The global companies having identified the pitfalls of social media in their respective regulatory filings also include China's online giants Baidu and Weibo groups, as well as major corporations like Embraer and certain Coca Cola entities.
Embraer has said it has provided internet and e-mail for working communications but its code for employees does not allow use of electronic systems, Internet, email or social media to transmit, receive or download content that may impair the performance of the company's work activities or interests.
"Social media, at work or in any other place, must not be used to expose the company's private or confidential information. It is also forbidden to upload content that exposes the image of the company, its products or its employees," it says.

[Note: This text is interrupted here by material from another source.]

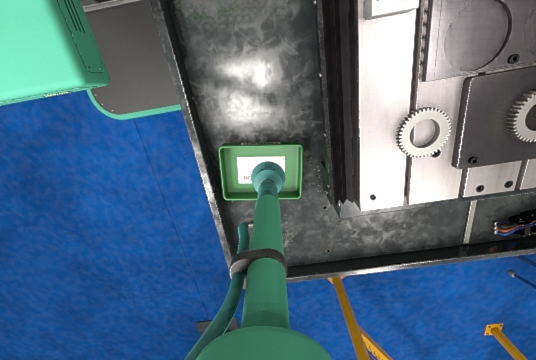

Bob Evans Farms, Inc, a leading producer and distributor of premium pork sausage and frozen food items, said the risks to its financial results include "the effects of negative publicity that can occur from increased use of social media".
It also said that many of its rivals were increasingly using social media networks to advertise their products and if it was unable to compete in this environment, the company's financial results may be affected.
"Media campaigns related to food production and the use or misuse of social media may have an adverse effect on our business and financial results.
"Media outlets, including new social media platforms, provide the opportunity for individuals or organisations to publicise inappropriate or inaccurate stories or perceptions about us or the food industry," the company said while adding such practices may damage its brands or the entire industry.
Athenex, a global biopharmaceutical company working on therapies for cancer treatment, said it may increasingly become a target for public scrutiny, including through social media and malicious reports, which may severely damage its reputation and materially and adversely affect its business and prospects.
"Negative publicity about our directors or management, even if untrue or inaccurate, may harm our reputation," it added.